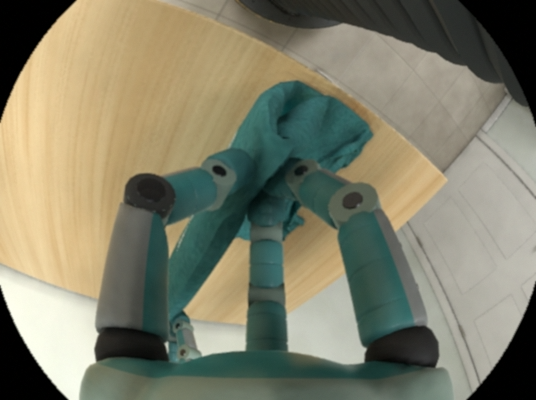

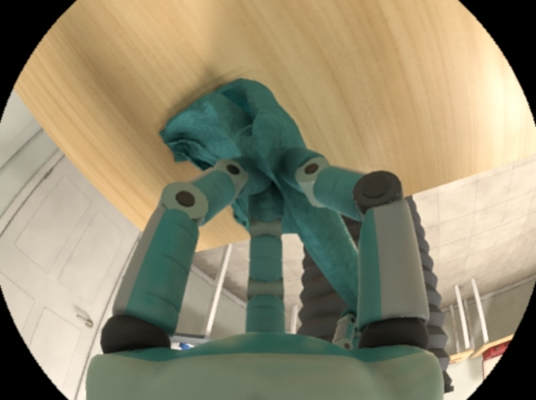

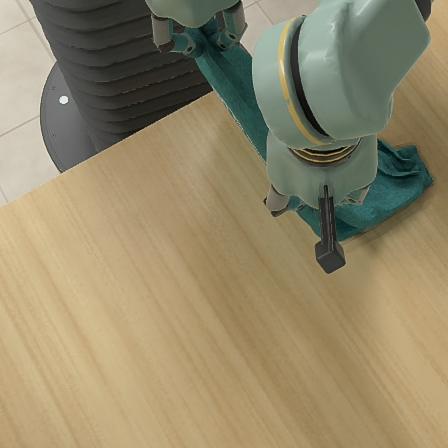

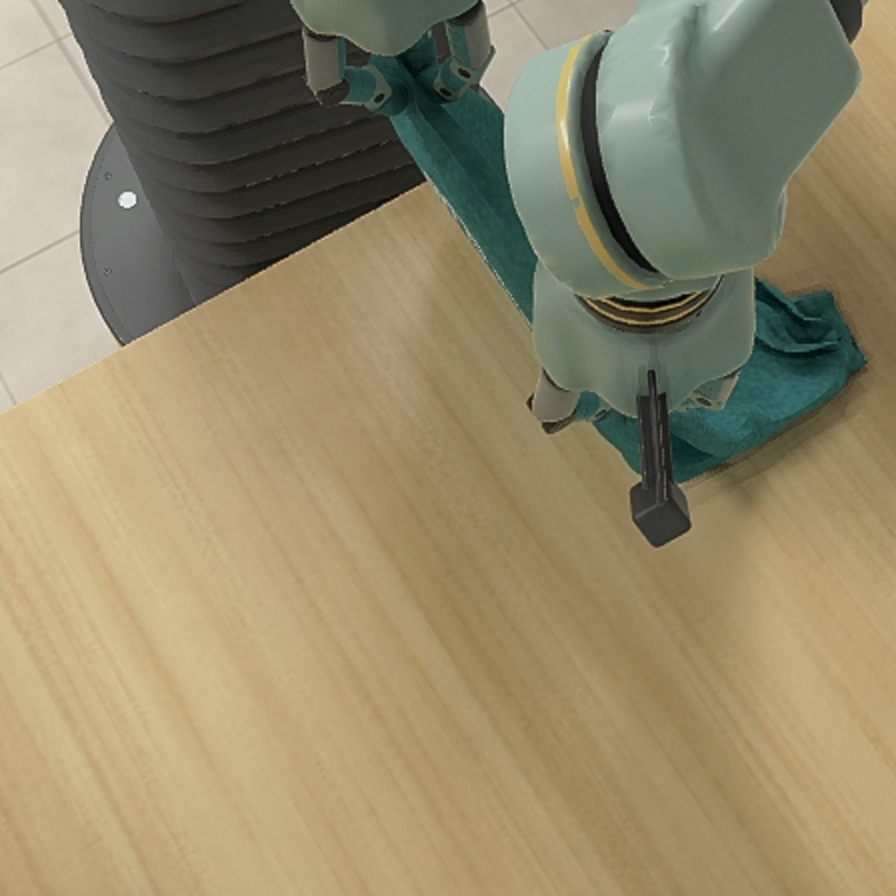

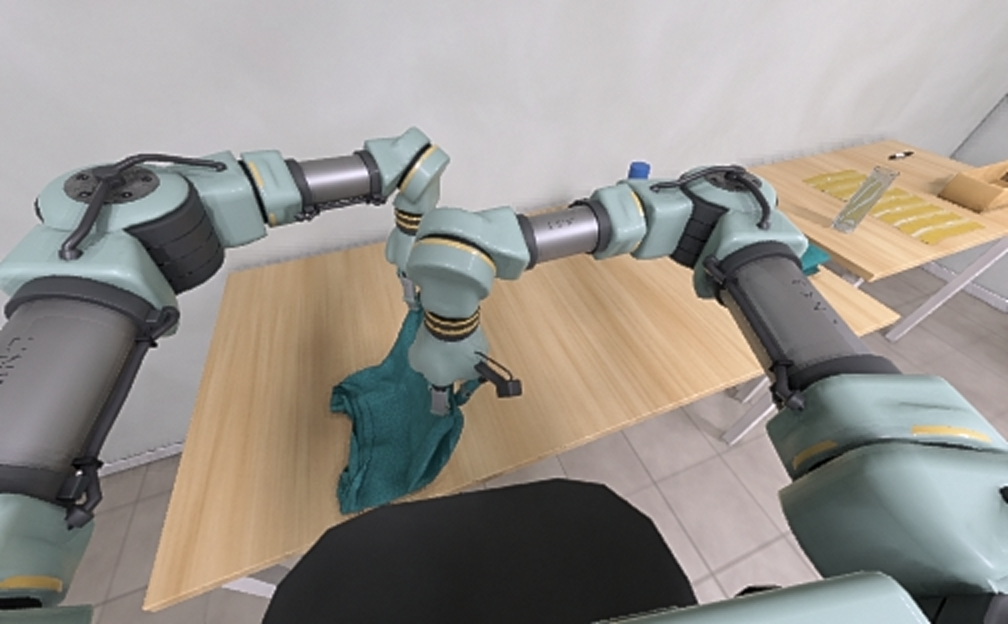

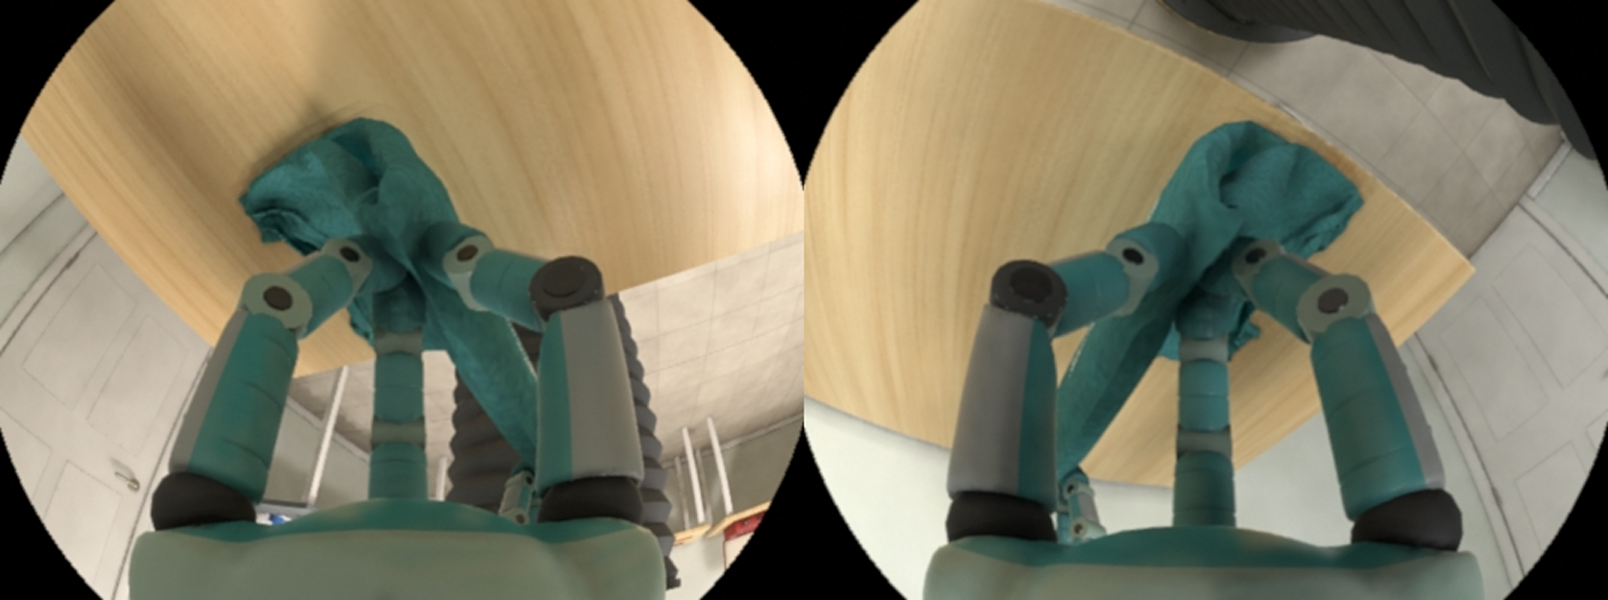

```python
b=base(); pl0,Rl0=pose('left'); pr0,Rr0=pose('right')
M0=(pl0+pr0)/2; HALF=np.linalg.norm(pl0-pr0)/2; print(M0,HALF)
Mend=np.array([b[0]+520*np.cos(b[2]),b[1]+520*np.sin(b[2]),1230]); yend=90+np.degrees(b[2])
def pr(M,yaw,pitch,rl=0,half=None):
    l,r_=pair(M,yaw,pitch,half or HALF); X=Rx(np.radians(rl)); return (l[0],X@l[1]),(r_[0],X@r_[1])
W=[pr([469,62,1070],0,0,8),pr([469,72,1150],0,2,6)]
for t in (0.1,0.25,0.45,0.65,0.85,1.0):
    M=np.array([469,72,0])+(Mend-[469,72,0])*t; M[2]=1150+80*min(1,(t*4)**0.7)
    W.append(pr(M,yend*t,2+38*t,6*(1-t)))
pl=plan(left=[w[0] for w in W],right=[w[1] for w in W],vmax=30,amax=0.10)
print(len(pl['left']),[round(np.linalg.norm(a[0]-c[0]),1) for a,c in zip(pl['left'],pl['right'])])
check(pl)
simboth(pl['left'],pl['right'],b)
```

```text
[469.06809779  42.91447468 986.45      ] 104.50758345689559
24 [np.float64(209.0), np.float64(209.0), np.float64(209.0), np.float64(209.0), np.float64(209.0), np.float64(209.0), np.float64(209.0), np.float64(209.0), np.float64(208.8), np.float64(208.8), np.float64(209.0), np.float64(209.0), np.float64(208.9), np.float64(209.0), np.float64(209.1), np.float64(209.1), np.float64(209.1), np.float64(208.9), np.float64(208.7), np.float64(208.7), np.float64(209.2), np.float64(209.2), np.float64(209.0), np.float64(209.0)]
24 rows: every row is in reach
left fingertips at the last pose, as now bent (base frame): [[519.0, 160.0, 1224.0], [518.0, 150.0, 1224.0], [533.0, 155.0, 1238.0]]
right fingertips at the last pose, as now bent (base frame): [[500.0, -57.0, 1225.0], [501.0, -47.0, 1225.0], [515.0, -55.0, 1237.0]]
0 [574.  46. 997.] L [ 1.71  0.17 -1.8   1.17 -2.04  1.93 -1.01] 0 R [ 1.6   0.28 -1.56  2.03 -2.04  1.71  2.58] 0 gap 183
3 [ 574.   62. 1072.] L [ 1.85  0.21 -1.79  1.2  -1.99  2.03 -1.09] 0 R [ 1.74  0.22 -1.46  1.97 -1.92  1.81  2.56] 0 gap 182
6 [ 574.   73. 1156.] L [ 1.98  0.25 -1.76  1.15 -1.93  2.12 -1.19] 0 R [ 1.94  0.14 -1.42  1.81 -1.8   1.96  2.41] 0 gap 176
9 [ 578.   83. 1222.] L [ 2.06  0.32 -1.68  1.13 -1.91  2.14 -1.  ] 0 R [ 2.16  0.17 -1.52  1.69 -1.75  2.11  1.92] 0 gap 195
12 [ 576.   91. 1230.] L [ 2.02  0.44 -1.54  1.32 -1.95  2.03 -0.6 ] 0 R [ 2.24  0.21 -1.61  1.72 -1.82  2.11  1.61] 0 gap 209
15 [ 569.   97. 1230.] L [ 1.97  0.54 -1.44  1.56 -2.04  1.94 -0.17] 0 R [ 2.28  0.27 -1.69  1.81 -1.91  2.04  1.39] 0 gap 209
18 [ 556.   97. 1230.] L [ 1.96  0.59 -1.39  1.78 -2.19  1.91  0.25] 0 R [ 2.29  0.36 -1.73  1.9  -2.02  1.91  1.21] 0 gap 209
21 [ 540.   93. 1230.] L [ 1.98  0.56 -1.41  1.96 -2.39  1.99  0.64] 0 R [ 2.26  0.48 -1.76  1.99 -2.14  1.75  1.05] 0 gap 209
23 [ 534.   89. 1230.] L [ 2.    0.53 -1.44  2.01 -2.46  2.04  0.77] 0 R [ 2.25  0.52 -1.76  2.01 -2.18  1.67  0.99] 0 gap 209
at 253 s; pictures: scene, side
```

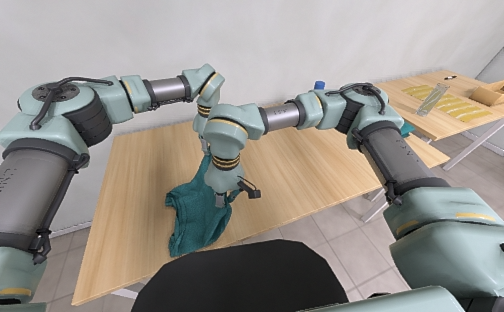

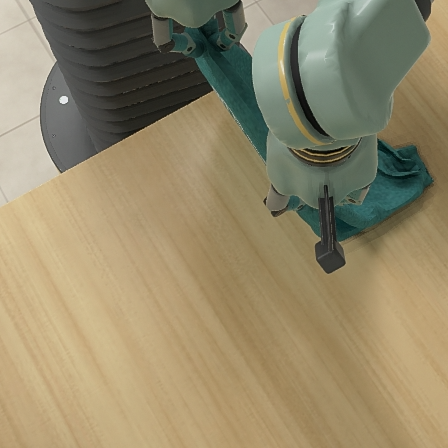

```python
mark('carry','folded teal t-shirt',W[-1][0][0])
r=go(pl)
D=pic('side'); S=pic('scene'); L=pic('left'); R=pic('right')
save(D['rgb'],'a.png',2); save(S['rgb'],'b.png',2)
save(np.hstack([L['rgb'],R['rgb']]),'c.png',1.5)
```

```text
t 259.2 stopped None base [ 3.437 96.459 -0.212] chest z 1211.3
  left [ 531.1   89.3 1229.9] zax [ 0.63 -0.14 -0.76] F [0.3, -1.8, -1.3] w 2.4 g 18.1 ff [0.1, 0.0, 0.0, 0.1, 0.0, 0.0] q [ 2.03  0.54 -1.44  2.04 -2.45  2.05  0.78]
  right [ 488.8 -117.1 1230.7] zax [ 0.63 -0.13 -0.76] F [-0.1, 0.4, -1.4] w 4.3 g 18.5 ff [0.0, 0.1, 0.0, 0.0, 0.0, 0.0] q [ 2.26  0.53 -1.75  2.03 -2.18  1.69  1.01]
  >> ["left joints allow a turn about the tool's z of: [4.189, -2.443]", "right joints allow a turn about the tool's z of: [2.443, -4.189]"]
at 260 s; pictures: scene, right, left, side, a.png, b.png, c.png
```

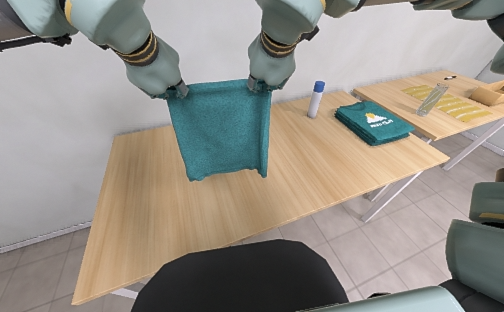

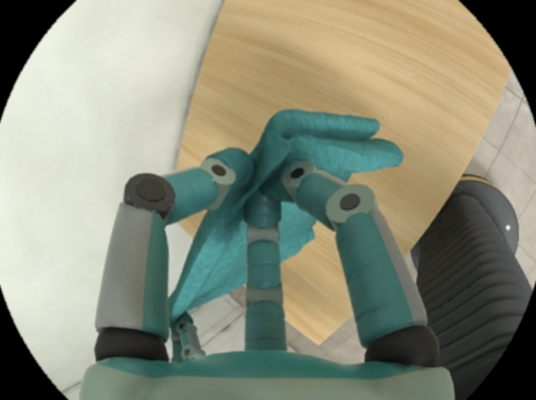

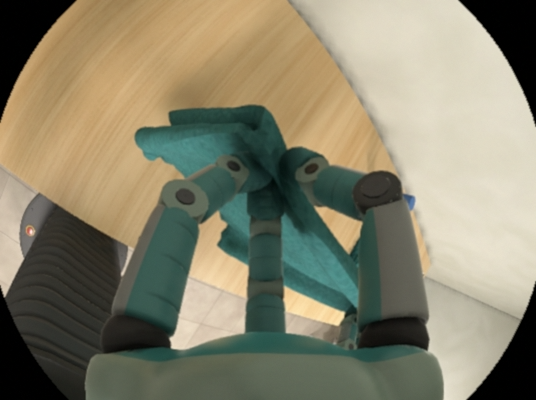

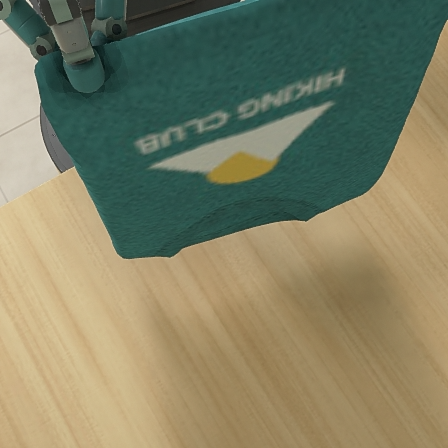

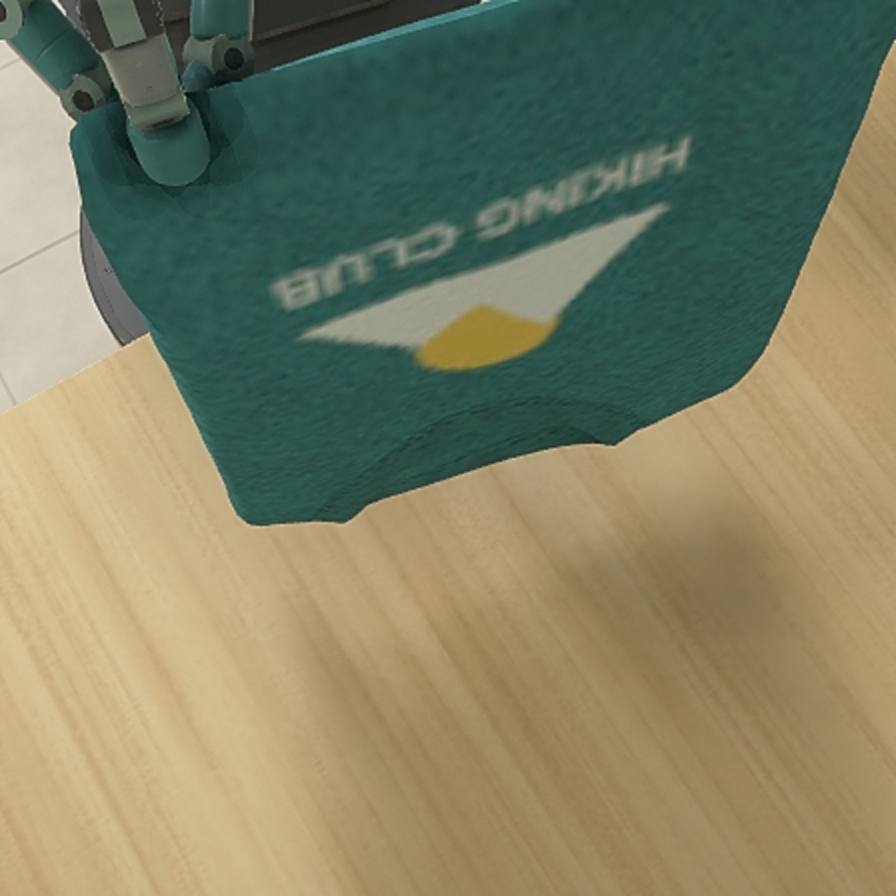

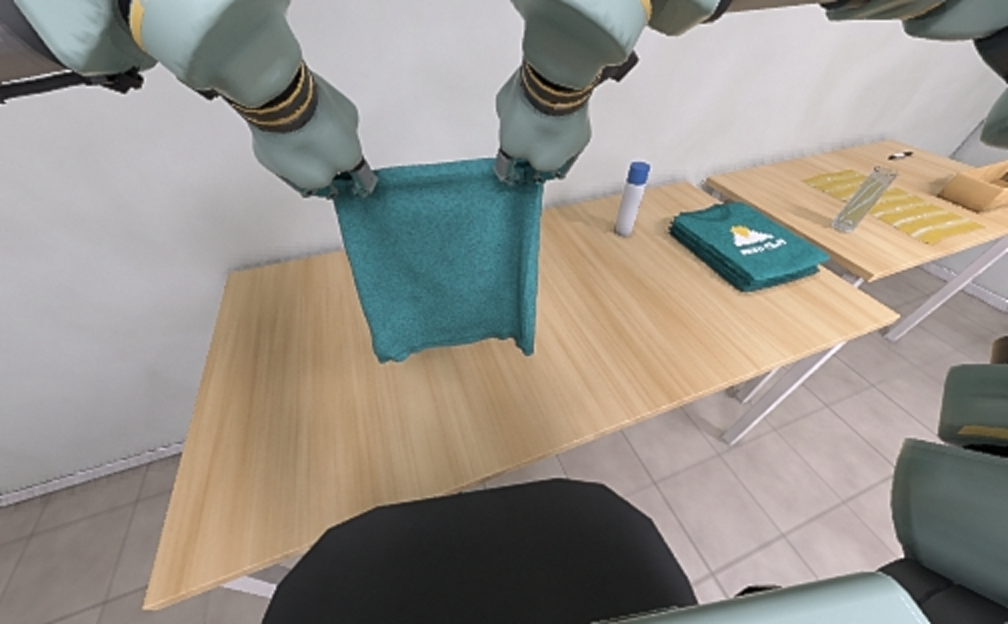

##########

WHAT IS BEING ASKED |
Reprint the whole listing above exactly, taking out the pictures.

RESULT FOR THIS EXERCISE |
```python
b=base(); pl0,Rl0=pose('left'); pr0,Rr0=pose('right')
M0=(pl0+pr0)/2; HALF=np.linalg.norm(pl0-pr0)/2; print(M0,HALF)
Mend=np.array([b[0]+520*np.cos(b[2]),b[1]+520*np.sin(b[2]),1230]); yend=90+np.degrees(b[2])
def pr(M,yaw,pitch,rl=0,half=None):
    l,r_=pair(M,yaw,pitch,half or HALF); X=Rx(np.radians(rl)); return (l[0],X@l[1]),(r_[0],X@r_[1])
W=[pr([469,62,1070],0,0,8),pr([469,72,1150],0,2,6)]
for t in (0.1,0.25,0.45,0.65,0.85,1.0):
    M=np.array([469,72,0])+(Mend-[469,72,0])*t; M[2]=1150+80*min(1,(t*4)**0.7)
    W.append(pr(M,yend*t,2+38*t,6*(1-t)))
pl=plan(left=[w[0] for w in W],right=[w[1] for w in W],vmax=30,amax=0.10)
print(len(pl['left']),[round(np.linalg.norm(a[0]-c[0]),1) for a,c in zip(pl['left'],pl['right'])])
check(pl)
simboth(pl['left'],pl['right'],b)
```

```text
[469.06809779  42.91447468 986.45      ] 104.50758345689559
24 [np.float64(209.0), np.float64(209.0), np.float64(209.0), np.float64(209.0), np.float64(209.0), np.float64(209.0), np.float64(209.0), np.float64(209.0), np.float64(208.8), np.float64(208.8), np.float64(209.0), np.float64(209.0), np.float64(208.9), np.float64(209.0), np.float64(209.1), np.float64(209.1), np.float64(209.1), np.float64(208.9), np.float64(208.7), np.float64(208.7), np.float64(209.2), np.float64(209.2), np.float64(209.0), np.float64(209.0)]
24 rows: every row is in reach
left fingertips at the last pose, as now bent (base frame): [[519.0, 160.0, 1224.0], [518.0, 150.0, 1224.0], [533.0, 155.0, 1238.0]]
right fingertips at the last pose, as now bent (base frame): [[500.0, -57.0, 1225.0], [501.0, -47.0, 1225.0], [515.0, -55.0, 1237.0]]
0 [574.  46. 997.] L [ 1.71  0.17 -1.8   1.17 -2.04  1.93 -1.01] 0 R [ 1.6   0.28 -1.56  2.03 -2.04  1.71  2.58] 0 gap 183
3 [ 574.   62. 1072.] L [ 1.85  0.21 -1.79  1.2  -1.99  2.03 -1.09] 0 R [ 1.74  0.22 -1.46  1.97 -1.92  1.81  2.56] 0 gap 182
6 [ 574.   73. 1156.] L [ 1.98  0.25 -1.76  1.15 -1.93  2.12 -1.19] 0 R [ 1.94  0.14 -1.42  1.81 -1.8   1.96  2.41] 0 gap 176
9 [ 578.   83. 1222.] L [ 2.06  0.32 -1.68  1.13 -1.91  2.14 -1.  ] 0 R [ 2.16  0.17 -1.52  1.69 -1.75  2.11  1.92] 0 gap 195
12 [ 576.   91. 1230.] L [ 2.02  0.44 -1.54  1.32 -1.95  2.03 -0.6 ] 0 R [ 2.24  0.21 -1.61  1.72 -1.82  2.11  1.61] 0 gap 209
15 [ 569.   97. 1230.] L [ 1.97  0.54 -1.44  1.56 -2.04  1.94 -0.17] 0 R [ 2.28  0.27 -1.69  1.81 -1.91  2.04  1.39] 0 gap 209
18 [ 556.   97. 1230.] L [ 1.96  0.59 -1.39  1.78 -2.19  1.91  0.25] 0 R [ 2.29  0.36 -1.73  1.9  -2.02  1.91  1.21] 0 gap 209
21 [ 540.   93. 1230.] L [ 1.98  0.56 -1.41  1.96 -2.39  1.99  0.64] 0 R [ 2.26  0.48 -1.76  1.99 -2.14  1.75  1.05] 0 gap 209
23 [ 534.   89. 1230.] L [ 2.    0.53 -1.44  2.01 -2.46  2.04  0.77] 0 R [ 2.25  0.52 -1.76  2.01 -2.18  1.67  0.99] 0 gap 209
at 253 s; pictures: scene, side
```



```python
mark('carry','folded teal t-shirt',W[-1][0][0])
r=go(pl)
D=pic('side'); S=pic('scene'); L=pic('left'); R=pic('right')
save(D['rgb'],'a.png',2); save(S['rgb'],'b.png',2)
save(np.hstack([L['rgb'],R['rgb']]),'c.png',1.5)
```

```text
t 259.2 stopped None base [ 3.437 96.459 -0.212] chest z 1211.3
  left [ 531.1   89.3 1229.9] zax [ 0.63 -0.14 -0.76] F [0.3, -1.8, -1.3] w 2.4 g 18.1 ff [0.1, 0.0, 0.0, 0.1, 0.0, 0.0] q [ 2.03  0.54 -1.44  2.04 -2.45  2.05  0.78]
  right [ 488.8 -117.1 1230.7] zax [ 0.63 -0.13 -0.76] F [-0.1, 0.4, -1.4] w 4.3 g 18.5 ff [0.0, 0.1, 0.0, 0.0, 0.0, 0.0] q [ 2.26  0.53 -1.75  2.03 -2.18  1.69  1.01]
  >> ["left joints allow a turn about the tool's z of: [4.189, -2.443]", "right joints allow a turn about the tool's z of: [2.443, -4.189]"]
at 260 s; pictures: scene, right, left, side, a.png, b.png, c.png
```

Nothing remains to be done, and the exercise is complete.